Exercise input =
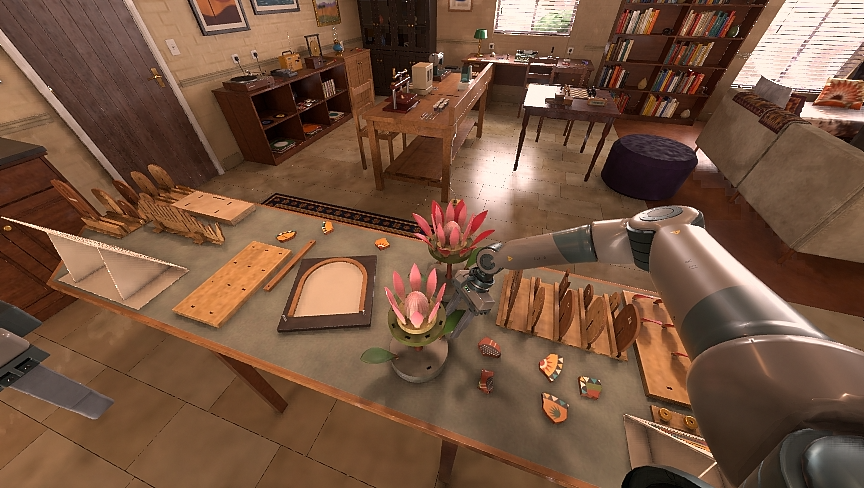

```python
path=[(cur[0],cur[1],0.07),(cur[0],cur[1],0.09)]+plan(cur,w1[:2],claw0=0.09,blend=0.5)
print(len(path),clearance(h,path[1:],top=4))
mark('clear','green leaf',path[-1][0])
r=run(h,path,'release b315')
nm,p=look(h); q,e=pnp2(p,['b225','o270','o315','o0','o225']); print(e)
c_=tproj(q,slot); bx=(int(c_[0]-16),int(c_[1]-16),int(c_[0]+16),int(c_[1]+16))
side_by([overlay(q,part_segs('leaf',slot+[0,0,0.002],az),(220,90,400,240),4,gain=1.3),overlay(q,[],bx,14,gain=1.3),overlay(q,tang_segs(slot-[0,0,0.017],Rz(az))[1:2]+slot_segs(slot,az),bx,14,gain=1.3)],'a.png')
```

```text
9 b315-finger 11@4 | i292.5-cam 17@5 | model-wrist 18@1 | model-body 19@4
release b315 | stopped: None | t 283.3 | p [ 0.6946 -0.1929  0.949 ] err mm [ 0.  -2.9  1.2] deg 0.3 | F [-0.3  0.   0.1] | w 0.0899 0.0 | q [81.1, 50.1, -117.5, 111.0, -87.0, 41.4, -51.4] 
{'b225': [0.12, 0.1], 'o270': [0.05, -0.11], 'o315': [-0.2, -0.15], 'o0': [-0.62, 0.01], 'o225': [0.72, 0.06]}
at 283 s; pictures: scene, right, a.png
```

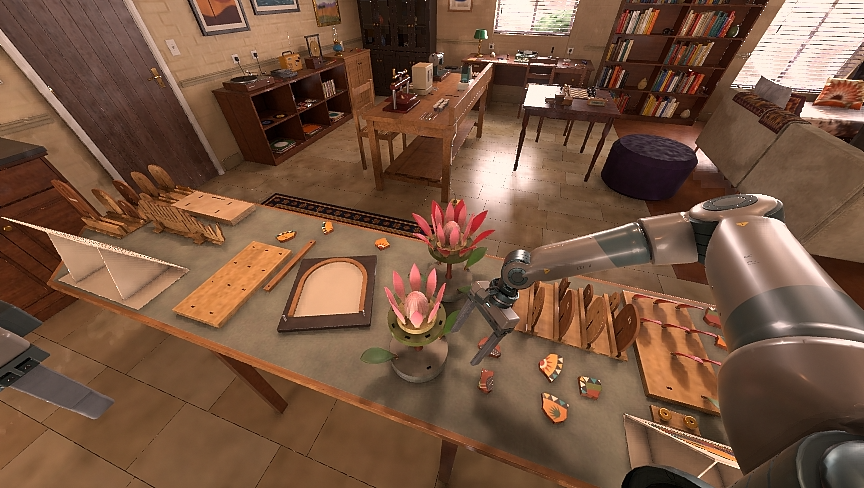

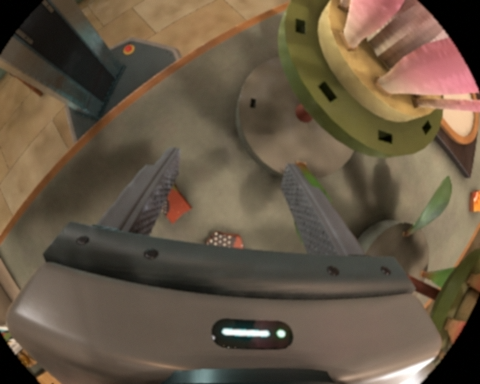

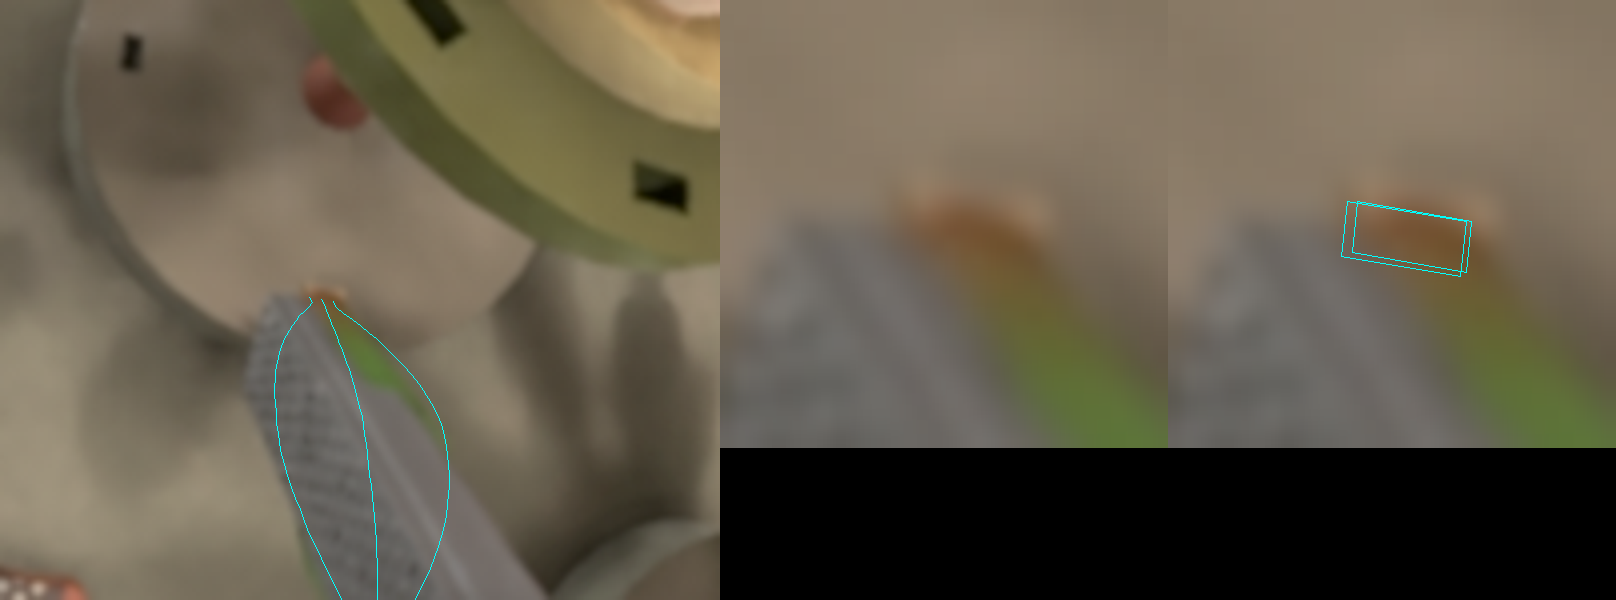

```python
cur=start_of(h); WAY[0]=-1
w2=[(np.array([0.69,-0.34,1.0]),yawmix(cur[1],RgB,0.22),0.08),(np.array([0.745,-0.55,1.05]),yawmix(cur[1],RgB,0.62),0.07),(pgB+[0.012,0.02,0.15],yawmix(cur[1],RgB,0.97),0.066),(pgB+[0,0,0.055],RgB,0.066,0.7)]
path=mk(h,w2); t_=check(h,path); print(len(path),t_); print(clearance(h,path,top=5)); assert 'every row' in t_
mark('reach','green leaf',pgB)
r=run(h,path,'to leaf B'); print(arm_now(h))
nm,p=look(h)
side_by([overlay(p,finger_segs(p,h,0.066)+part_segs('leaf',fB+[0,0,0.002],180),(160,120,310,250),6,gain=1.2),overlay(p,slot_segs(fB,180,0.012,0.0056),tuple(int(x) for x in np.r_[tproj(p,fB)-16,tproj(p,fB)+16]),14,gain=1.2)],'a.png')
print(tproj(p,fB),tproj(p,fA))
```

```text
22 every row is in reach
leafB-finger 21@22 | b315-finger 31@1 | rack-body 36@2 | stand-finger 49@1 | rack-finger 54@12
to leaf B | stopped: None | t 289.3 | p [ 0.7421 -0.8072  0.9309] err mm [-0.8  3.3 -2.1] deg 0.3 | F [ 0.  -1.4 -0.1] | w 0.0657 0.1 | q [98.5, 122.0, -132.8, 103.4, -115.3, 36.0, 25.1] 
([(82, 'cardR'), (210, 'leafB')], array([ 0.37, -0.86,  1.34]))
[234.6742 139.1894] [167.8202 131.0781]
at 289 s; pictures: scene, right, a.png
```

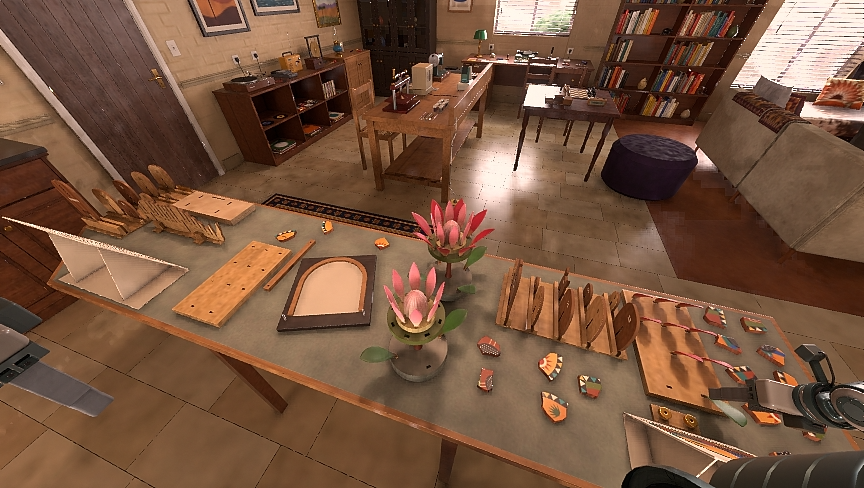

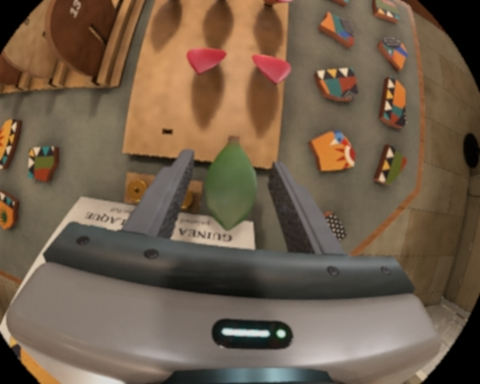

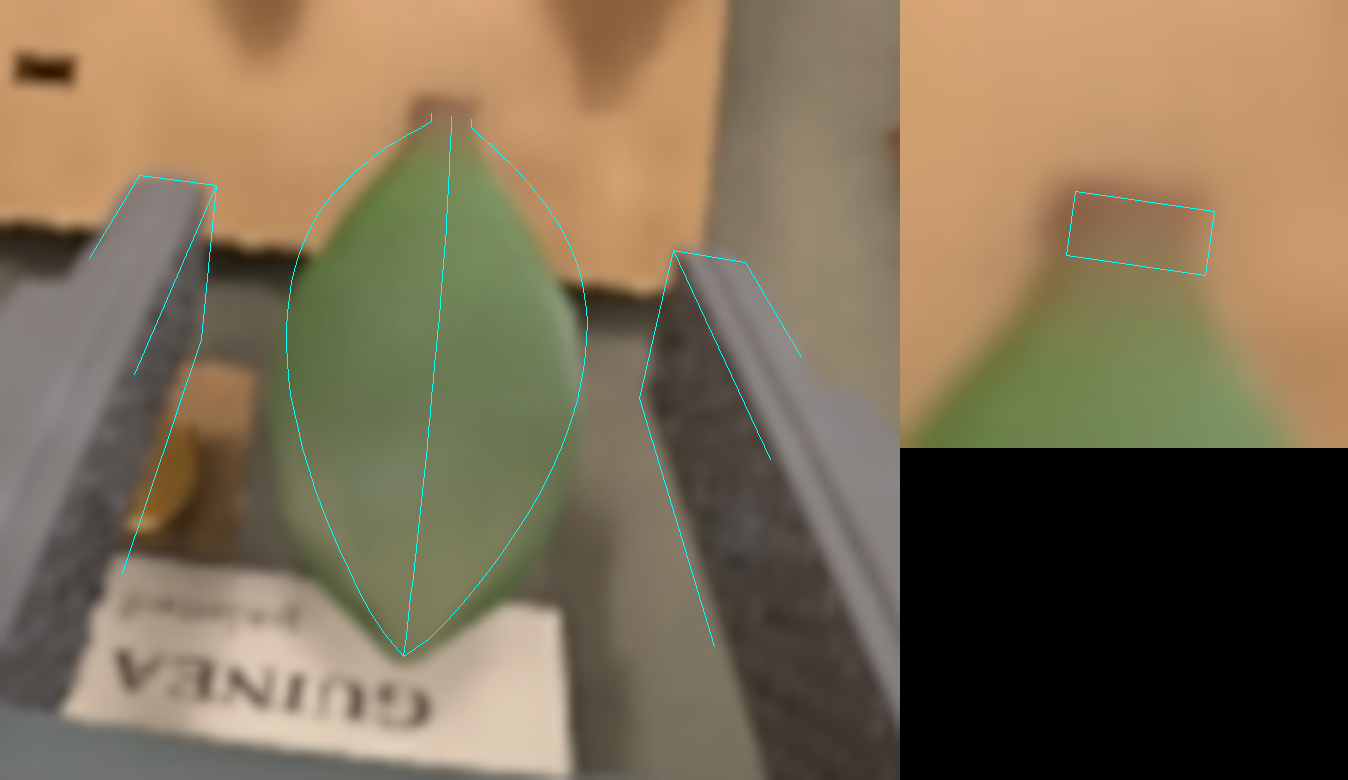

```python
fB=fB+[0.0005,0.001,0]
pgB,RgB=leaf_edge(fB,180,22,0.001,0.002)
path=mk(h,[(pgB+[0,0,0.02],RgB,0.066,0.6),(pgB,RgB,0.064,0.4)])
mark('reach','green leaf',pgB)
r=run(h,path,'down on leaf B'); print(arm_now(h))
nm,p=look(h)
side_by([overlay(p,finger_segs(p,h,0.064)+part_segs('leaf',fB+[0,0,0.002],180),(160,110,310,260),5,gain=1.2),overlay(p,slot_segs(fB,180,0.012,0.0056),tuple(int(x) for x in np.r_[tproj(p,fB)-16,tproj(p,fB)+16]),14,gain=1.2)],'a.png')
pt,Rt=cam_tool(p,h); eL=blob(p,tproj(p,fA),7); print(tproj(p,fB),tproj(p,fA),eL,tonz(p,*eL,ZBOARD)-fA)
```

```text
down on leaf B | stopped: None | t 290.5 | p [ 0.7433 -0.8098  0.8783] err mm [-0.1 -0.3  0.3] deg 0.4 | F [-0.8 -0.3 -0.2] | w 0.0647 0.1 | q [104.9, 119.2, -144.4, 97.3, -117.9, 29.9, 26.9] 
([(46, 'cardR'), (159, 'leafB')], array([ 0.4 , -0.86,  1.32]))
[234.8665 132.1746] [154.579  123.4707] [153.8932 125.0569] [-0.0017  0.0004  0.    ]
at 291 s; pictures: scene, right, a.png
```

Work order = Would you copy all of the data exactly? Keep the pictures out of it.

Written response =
```python
path=[(cur[0],cur[1],0.07),(cur[0],cur[1],0.09)]+plan(cur,w1[:2],claw0=0.09,blend=0.5)
print(len(path),clearance(h,path[1:],top=4))
mark('clear','green leaf',path[-1][0])
r=run(h,path,'release b315')
nm,p=look(h); q,e=pnp2(p,['b225','o270','o315','o0','o225']); print(e)
c_=tproj(q,slot); bx=(int(c_[0]-16),int(c_[1]-16),int(c_[0]+16),int(c_[1]+16))
side_by([overlay(q,part_segs('leaf',slot+[0,0,0.002],az),(220,90,400,240),4,gain=1.3),overlay(q,[],bx,14,gain=1.3),overlay(q,tang_segs(slot-[0,0,0.017],Rz(az))[1:2]+slot_segs(slot,az),bx,14,gain=1.3)],'a.png')
```

```text
9 b315-finger 11@4 | i292.5-cam 17@5 | model-wrist 18@1 | model-body 19@4
release b315 | stopped: None | t 283.3 | p [ 0.6946 -0.1929  0.949 ] err mm [ 0.  -2.9  1.2] deg 0.3 | F [-0.3  0.   0.1] | w 0.0899 0.0 | q [81.1, 50.1, -117.5, 111.0, -87.0, 41.4, -51.4] 
{'b225': [0.12, 0.1], 'o270': [0.05, -0.11], 'o315': [-0.2, -0.15], 'o0': [-0.62, 0.01], 'o225': [0.72, 0.06]}
at 283 s; pictures: scene, right, a.png
```




```python
cur=start_of(h); WAY[0]=-1
w2=[(np.array([0.69,-0.34,1.0]),yawmix(cur[1],RgB,0.22),0.08),(np.array([0.745,-0.55,1.05]),yawmix(cur[1],RgB,0.62),0.07),(pgB+[0.012,0.02,0.15],yawmix(cur[1],RgB,0.97),0.066),(pgB+[0,0,0.055],RgB,0.066,0.7)]
path=mk(h,w2); t_=check(h,path); print(len(path),t_); print(clearance(h,path,top=5)); assert 'every row' in t_
mark('reach','green leaf',pgB)
r=run(h,path,'to leaf B'); print(arm_now(h))
nm,p=look(h)
side_by([overlay(p,finger_segs(p,h,0.066)+part_segs('leaf',fB+[0,0,0.002],180),(160,120,310,250),6,gain=1.2),overlay(p,slot_segs(fB,180,0.012,0.0056),tuple(int(x) for x in np.r_[tproj(p,fB)-16,tproj(p,fB)+16]),14,gain=1.2)],'a.png')
print(tproj(p,fB),tproj(p,fA))
```

```text
22 every row is in reach
leafB-finger 21@22 | b315-finger 31@1 | rack-body 36@2 | stand-finger 49@1 | rack-finger 54@12
to leaf B | stopped: None | t 289.3 | p [ 0.7421 -0.8072  0.9309] err mm [-0.8  3.3 -2.1] deg 0.3 | F [ 0.  -1.4 -0.1] | w 0.0657 0.1 | q [98.5, 122.0, -132.8, 103.4, -115.3, 36.0, 25.1] 
([(82, 'cardR'), (210, 'leafB')], array([ 0.37, -0.86,  1.34]))
[234.6742 139.1894] [167.8202 131.0781]
at 289 s; pictures: scene, right, a.png
```




```python
fB=fB+[0.0005,0.001,0]
pgB,RgB=leaf_edge(fB,180,22,0.001,0.002)
path=mk(h,[(pgB+[0,0,0.02],RgB,0.066,0.6),(pgB,RgB,0.064,0.4)])
mark('reach','green leaf',pgB)
r=run(h,path,'down on leaf B'); print(arm_now(h))
nm,p=look(h)
side_by([overlay(p,finger_segs(p,h,0.064)+part_segs('leaf',fB+[0,0,0.002],180),(160,110,310,260),5,gain=1.2),overlay(p,slot_segs(fB,180,0.012,0.0056),tuple(int(x) for x in np.r_[tproj(p,fB)-16,tproj(p,fB)+16]),14,gain=1.2)],'a.png')
pt,Rt=cam_tool(p,h); eL=blob(p,tproj(p,fA),7); print(tproj(p,fB),tproj(p,fA),eL,tonz(p,*eL,ZBOARD)-fA)
```

```text
down on leaf B | stopped: None | t 290.5 | p [ 0.7433 -0.8098  0.8783] err mm [-0.1 -0.3  0.3] deg 0.4 | F [-0.8 -0.3 -0.2] | w 0.0647 0.1 | q [104.9, 119.2, -144.4, 97.3, -117.9, 29.9, 26.9] 
([(46, 'cardR'), (159, 'leafB')], array([ 0.4 , -0.86,  1.32]))
[234.8665 132.1746] [154.579  123.4707] [153.8932 125.0569] [-0.0017  0.0004  0.    ]
at 291 s; pictures: scene, right, a.png
```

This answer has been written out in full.